Karachi Co-operative Housing Societies Union
- Company type: Cooperative federation
- Founded: 1949
- Headquarters: Karachi, Pakistan
- Key people: Shamsuddin Uraizee,President Mohemmed Sharif Bhaiji, Managing Director
- Members: 24 Cooperative housing societies with over 100,000 members
- Website: https://kchsunion.com.pk

= Karachi Co-operative Housing Societies Union =

Karachi Co-operative Housing Societies Union (KCHSU) is a federation of housing cooperatives in Pakistan. The organization is composed of 24 cooperative housing societies with over 100,000 members.

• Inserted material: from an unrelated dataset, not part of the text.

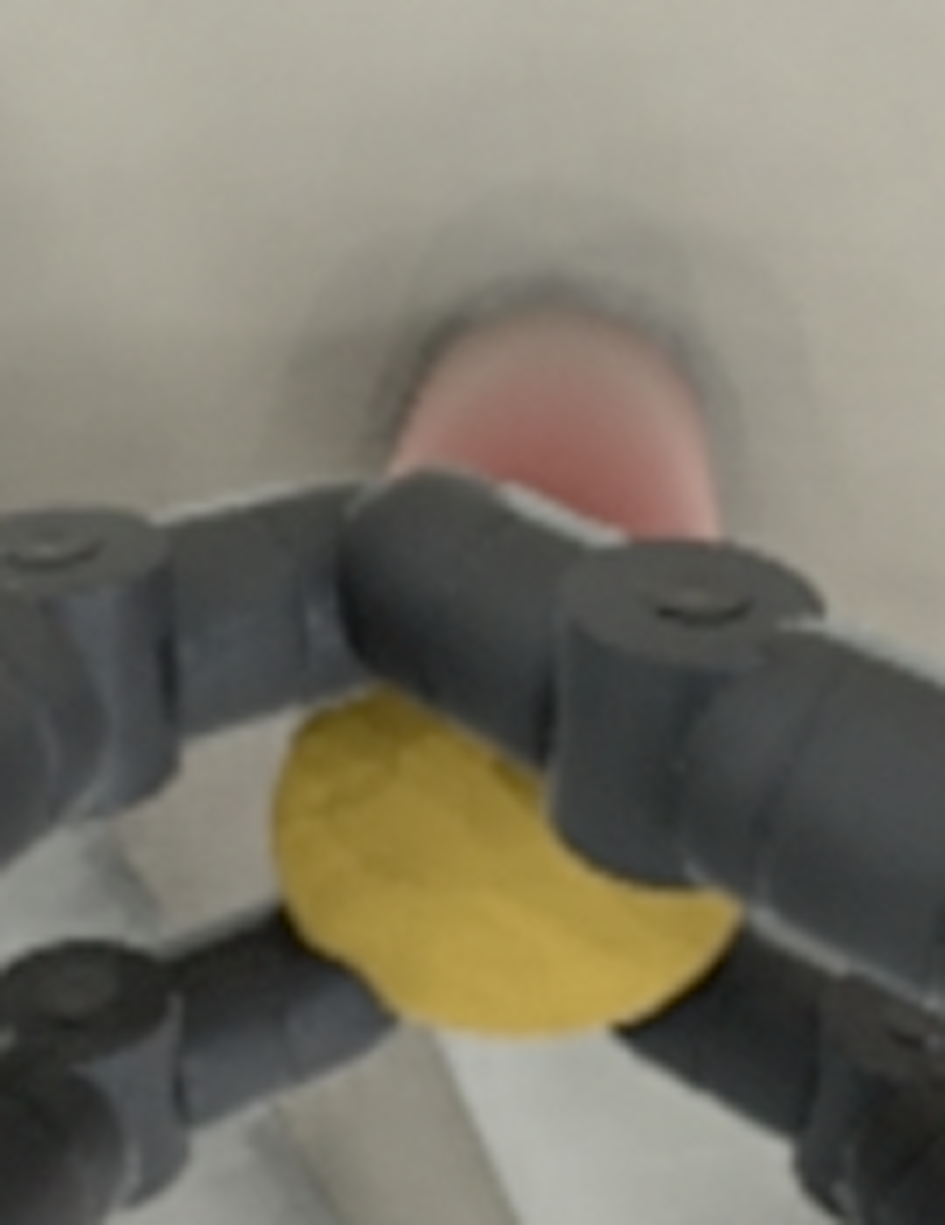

KCHSU is a member of the International Co-operative Alliance.

==History==
KCHSU was established on January 25 of 1949 under the West Pakistan Co-operative Societies Act VII of 1925 to help the acquisition and lease of land from the government and other agencies. This allowed the Union to provide sub-licenses or sub-leases to their member societies. KCHSU was given 1175 acre in 1954 by Governor-General of Pakistan Malik Ghulam Muhammad through a licence agreement. The Union proceeded to develop this land for displaced people who came to Pakistan. The Union provided and maintained many municipal services until these were taken over by local government in the 1970s. The Union is currently developing another plot of land called Taiser Town.

In 1973, KCHSU allotted some land to the Overseas Cooperative Housing Society, one of its member organisations.